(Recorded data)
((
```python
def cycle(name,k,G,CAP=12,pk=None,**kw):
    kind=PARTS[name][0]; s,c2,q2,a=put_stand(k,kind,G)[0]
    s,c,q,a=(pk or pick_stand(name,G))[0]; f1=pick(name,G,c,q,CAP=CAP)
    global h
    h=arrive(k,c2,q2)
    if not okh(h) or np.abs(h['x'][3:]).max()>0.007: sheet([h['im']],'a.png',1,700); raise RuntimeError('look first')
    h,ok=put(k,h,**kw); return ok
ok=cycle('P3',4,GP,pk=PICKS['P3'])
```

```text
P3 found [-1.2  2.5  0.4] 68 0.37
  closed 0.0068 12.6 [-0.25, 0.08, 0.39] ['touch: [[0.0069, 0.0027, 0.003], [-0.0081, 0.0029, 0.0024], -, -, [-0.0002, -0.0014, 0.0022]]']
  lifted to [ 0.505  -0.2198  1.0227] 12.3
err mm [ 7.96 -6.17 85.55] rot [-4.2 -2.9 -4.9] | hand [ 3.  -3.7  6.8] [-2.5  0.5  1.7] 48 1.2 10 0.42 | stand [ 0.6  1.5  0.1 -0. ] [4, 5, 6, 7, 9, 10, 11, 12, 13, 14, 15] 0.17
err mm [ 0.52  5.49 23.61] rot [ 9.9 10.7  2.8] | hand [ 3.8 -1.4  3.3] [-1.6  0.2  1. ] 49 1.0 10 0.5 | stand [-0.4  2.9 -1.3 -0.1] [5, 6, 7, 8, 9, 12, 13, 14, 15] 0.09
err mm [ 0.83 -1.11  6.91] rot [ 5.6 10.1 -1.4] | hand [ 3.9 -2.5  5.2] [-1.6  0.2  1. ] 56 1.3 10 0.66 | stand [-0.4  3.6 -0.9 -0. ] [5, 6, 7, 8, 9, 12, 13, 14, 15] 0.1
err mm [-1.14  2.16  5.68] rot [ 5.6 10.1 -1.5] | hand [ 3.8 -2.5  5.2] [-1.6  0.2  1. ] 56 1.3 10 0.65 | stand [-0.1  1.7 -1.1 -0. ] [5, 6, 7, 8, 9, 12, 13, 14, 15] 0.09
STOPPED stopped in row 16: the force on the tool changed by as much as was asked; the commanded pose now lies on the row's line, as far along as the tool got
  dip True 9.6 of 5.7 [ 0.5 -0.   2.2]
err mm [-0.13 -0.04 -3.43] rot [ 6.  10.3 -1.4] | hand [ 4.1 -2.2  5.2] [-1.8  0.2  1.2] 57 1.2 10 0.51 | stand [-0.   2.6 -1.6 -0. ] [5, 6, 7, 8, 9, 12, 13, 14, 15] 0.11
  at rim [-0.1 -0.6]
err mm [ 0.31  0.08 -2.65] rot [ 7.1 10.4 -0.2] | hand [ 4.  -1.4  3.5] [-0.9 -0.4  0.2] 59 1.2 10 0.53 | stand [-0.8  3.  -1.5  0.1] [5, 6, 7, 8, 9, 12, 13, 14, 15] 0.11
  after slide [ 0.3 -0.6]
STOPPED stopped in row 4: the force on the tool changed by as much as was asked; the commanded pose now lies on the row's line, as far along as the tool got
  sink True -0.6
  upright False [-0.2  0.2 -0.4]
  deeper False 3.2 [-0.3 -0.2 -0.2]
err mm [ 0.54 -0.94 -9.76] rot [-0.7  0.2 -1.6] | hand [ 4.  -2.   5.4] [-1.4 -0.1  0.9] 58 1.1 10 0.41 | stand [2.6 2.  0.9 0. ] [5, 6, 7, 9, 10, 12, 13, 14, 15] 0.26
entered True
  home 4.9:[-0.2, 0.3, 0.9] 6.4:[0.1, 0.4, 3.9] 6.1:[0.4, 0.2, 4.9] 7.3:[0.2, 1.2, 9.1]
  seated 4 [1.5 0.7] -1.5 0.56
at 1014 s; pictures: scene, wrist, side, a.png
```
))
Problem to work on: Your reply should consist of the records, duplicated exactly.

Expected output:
```python
def cycle(name,k,G,CAP=12,pk=None,**kw):
    kind=PARTS[name][0]; s,c2,q2,a=put_stand(k,kind,G)[0]
    s,c,q,a=(pk or pick_stand(name,G))[0]; f1=pick(name,G,c,q,CAP=CAP)
    global h
    h=arrive(k,c2,q2)
    if not okh(h) or np.abs(h['x'][3:]).max()>0.007: sheet([h['im']],'a.png',1,700); raise RuntimeError('look first')
    h,ok=put(k,h,**kw); return ok
ok=cycle('P3',4,GP,pk=PICKS['P3'])
```

```text
P3 found [-1.2  2.5  0.4] 68 0.37
  closed 0.0068 12.6 [-0.25, 0.08, 0.39] ['touch: [[0.0069, 0.0027, 0.003], [-0.0081, 0.0029, 0.0024], -, -, [-0.0002, -0.0014, 0.0022]]']
  lifted to [ 0.505  -0.2198  1.0227] 12.3
err mm [ 7.96 -6.17 85.55] rot [-4.2 -2.9 -4.9] | hand [ 3.  -3.7  6.8] [-2.5  0.5  1.7] 48 1.2 10 0.42 | stand [ 0.6  1.5  0.1 -0. ] [4, 5, 6, 7, 9, 10, 11, 12, 13, 14, 15] 0.17
err mm [ 0.52  5.49 23.61] rot [ 9.9 10.7  2.8] | hand [ 3.8 -1.4  3.3] [-1.6  0.2  1. ] 49 1.0 10 0.5 | stand [-0.4  2.9 -1.3 -0.1] [5, 6, 7, 8, 9, 12, 13, 14, 15] 0.09
err mm [ 0.83 -1.11  6.91] rot [ 5.6 10.1 -1.4] | hand [ 3.9 -2.5  5.2] [-1.6  0.2  1. ] 56 1.3 10 0.66 | stand [-0.4  3.6 -0.9 -0. ] [5, 6, 7, 8, 9, 12, 13, 14, 15] 0.1
err mm [-1.14  2.16  5.68] rot [ 5.6 10.1 -1.5] | hand [ 3.8 -2.5  5.2] [-1.6  0.2  1. ] 56 1.3 10 0.65 | stand [-0.1  1.7 -1.1 -0. ] [5, 6, 7, 8, 9, 12, 13, 14, 15] 0.09
STOPPED stopped in row 16: the force on the tool changed by as much as was asked; the commanded pose now lies on the row's line, as far along as the tool got
  dip True 9.6 of 5.7 [ 0.5 -0.   2.2]
err mm [-0.13 -0.04 -3.43] rot [ 6.  10.3 -1.4] | hand [ 4.1 -2.2  5.2] [-1.8  0.2  1.2] 57 1.2 10 0.51 | stand [-0.   2.6 -1.6 -0. ] [5, 6, 7, 8, 9, 12, 13, 14, 15] 0.11
  at rim [-0.1 -0.6]
err mm [ 0.31  0.08 -2.65] rot [ 7.1 10.4 -0.2] | hand [ 4.  -1.4  3.5] [-0.9 -0.4  0.2] 59 1.2 10 0.53 | stand [-0.8  3.  -1.5  0.1] [5, 6, 7, 8, 9, 12, 13, 14, 15] 0.11
  after slide [ 0.3 -0.6]
STOPPED stopped in row 4: the force on the tool changed by as much as was asked; the commanded pose now lies on the row's line, as far along as the tool got
  sink True -0.6
  upright False [-0.2  0.2 -0.4]
  deeper False 3.2 [-0.3 -0.2 -0.2]
err mm [ 0.54 -0.94 -9.76] rot [-0.7  0.2 -1.6] | hand [ 4.  -2.   5.4] [-1.4 -0.1  0.9] 58 1.1 10 0.41 | stand [2.6 2.  0.9 0. ] [5, 6, 7, 9, 10, 12, 13, 14, 15] 0.26
entered True
  home 4.9:[-0.2, 0.3, 0.9] 6.4:[0.1, 0.4, 3.9] 6.1:[0.4, 0.2, 4.9] 7.3:[0.2, 1.2, 9.1]
  seated 4 [1.5 0.7] -1.5 0.56
at 1014 s; pictures: scene, wrist, side, a.png
```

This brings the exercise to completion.